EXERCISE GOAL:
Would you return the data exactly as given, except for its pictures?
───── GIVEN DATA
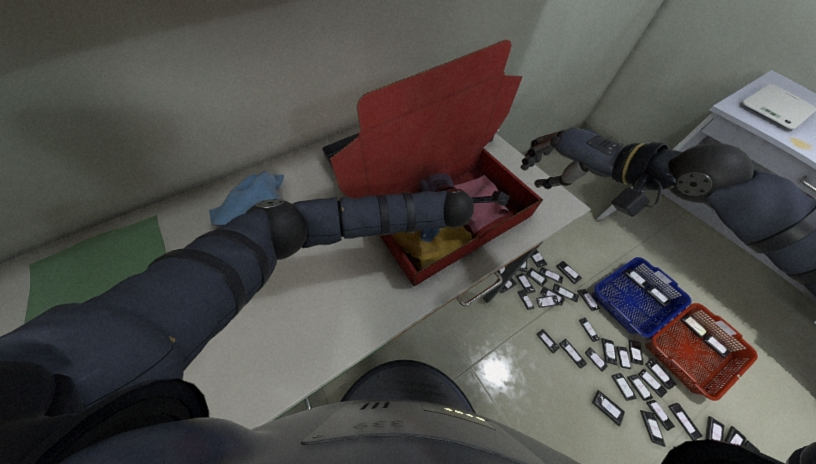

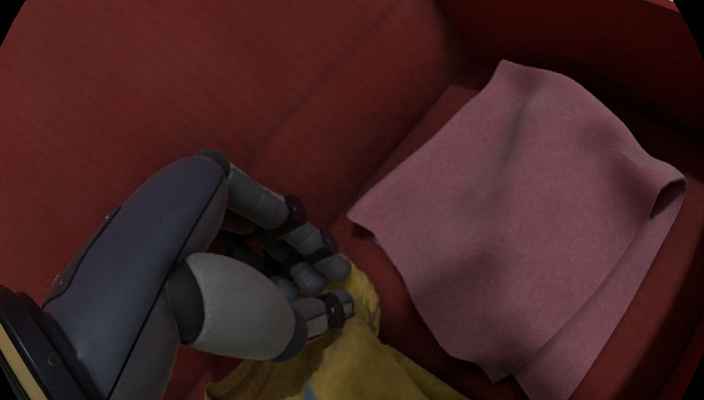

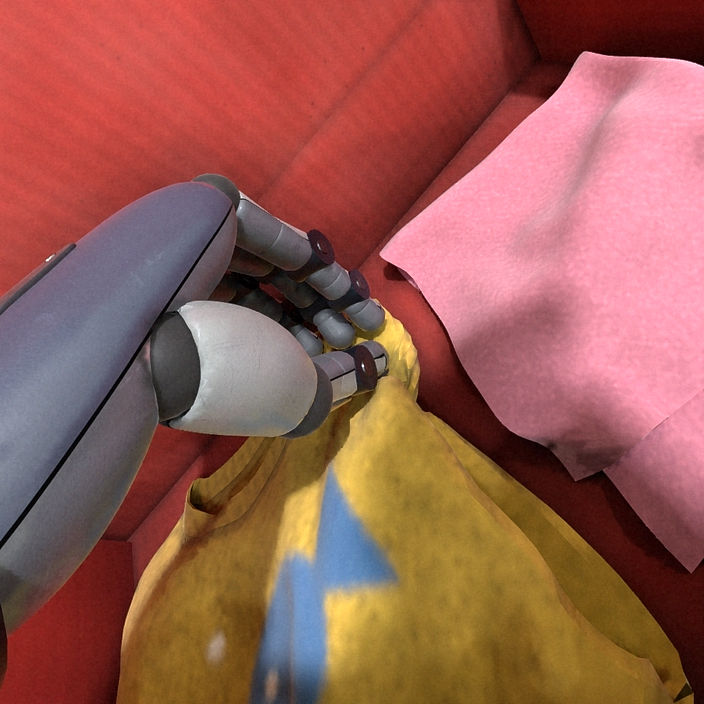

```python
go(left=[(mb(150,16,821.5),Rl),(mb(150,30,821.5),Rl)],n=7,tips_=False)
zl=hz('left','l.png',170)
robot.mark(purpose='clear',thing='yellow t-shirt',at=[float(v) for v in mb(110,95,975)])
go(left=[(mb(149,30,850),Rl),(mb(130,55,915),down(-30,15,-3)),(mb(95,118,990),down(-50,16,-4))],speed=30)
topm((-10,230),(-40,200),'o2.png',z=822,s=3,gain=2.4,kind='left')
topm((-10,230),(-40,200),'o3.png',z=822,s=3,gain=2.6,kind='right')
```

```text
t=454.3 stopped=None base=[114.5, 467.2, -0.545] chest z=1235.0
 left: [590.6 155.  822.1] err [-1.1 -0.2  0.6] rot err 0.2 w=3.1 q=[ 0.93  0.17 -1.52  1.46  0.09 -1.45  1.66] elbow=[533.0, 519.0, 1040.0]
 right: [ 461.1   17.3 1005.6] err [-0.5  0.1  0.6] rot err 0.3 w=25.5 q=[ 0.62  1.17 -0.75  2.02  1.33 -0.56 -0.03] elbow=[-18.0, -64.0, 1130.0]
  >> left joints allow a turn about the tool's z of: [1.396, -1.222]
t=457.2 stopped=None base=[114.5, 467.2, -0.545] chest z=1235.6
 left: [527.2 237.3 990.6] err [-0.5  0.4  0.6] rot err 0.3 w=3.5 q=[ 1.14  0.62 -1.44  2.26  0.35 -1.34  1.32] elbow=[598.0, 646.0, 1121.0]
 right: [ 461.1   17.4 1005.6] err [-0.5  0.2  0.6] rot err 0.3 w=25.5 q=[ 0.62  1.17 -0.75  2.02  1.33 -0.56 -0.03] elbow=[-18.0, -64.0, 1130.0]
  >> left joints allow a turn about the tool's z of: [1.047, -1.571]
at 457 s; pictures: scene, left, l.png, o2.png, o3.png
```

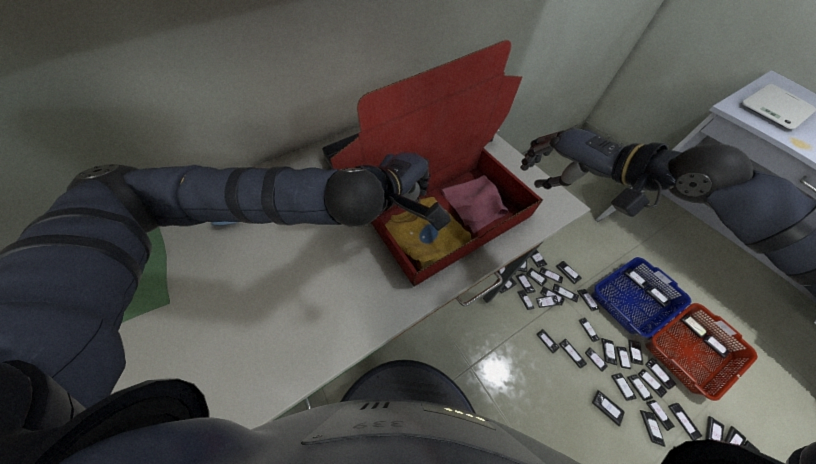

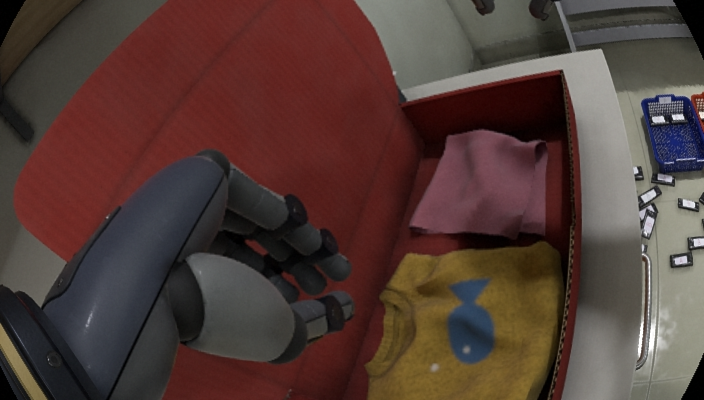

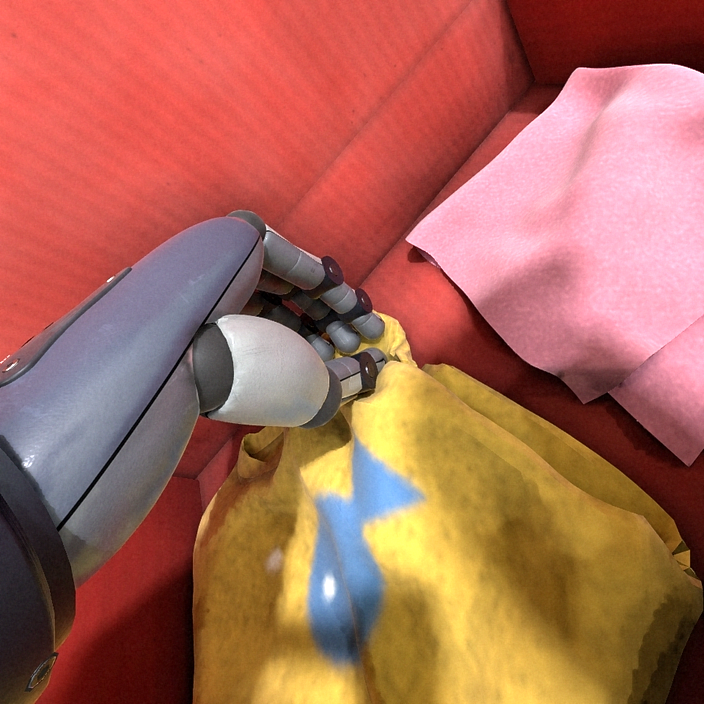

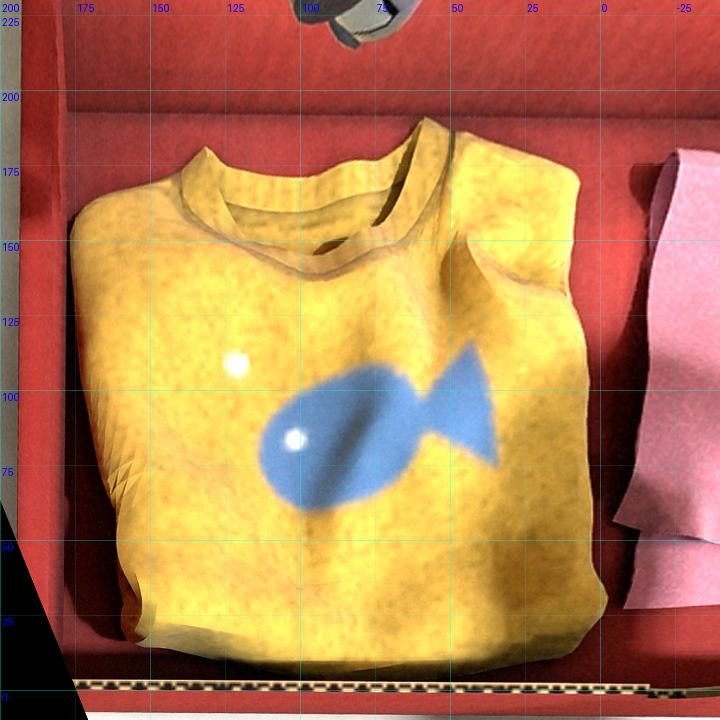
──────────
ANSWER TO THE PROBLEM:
```python
go(left=[(mb(150,16,821.5),Rl),(mb(150,30,821.5),Rl)],n=7,tips_=False)
zl=hz('left','l.png',170)
robot.mark(purpose='clear',thing='yellow t-shirt',at=[float(v) for v in mb(110,95,975)])
go(left=[(mb(149,30,850),Rl),(mb(130,55,915),down(-30,15,-3)),(mb(95,118,990),down(-50,16,-4))],speed=30)
topm((-10,230),(-40,200),'o2.png',z=822,s=3,gain=2.4,kind='left')
topm((-10,230),(-40,200),'o3.png',z=822,s=3,gain=2.6,kind='right')
```

```text
t=454.3 stopped=None base=[114.5, 467.2, -0.545] chest z=1235.0
 left: [590.6 155.  822.1] err [-1.1 -0.2  0.6] rot err 0.2 w=3.1 q=[ 0.93  0.17 -1.52  1.46  0.09 -1.45  1.66] elbow=[533.0, 519.0, 1040.0]
 right: [ 461.1   17.3 1005.6] err [-0.5  0.1  0.6] rot err 0.3 w=25.5 q=[ 0.62  1.17 -0.75  2.02  1.33 -0.56 -0.03] elbow=[-18.0, -64.0, 1130.0]
  >> left joints allow a turn about the tool's z of: [1.396, -1.222]
t=457.2 stopped=None base=[114.5, 467.2, -0.545] chest z=1235.6
 left: [527.2 237.3 990.6] err [-0.5  0.4  0.6] rot err 0.3 w=3.5 q=[ 1.14  0.62 -1.44  2.26  0.35 -1.34  1.32] elbow=[598.0, 646.0, 1121.0]
 right: [ 461.1   17.4 1005.6] err [-0.5  0.2  0.6] rot err 0.3 w=25.5 q=[ 0.62  1.17 -0.75  2.02  1.33 -0.56 -0.03] elbow=[-18.0, -64.0, 1130.0]
  >> left joints allow a turn about the tool's z of: [1.047, -1.571]
at 457 s; pictures: scene, left, l.png, o2.png, o3.png
```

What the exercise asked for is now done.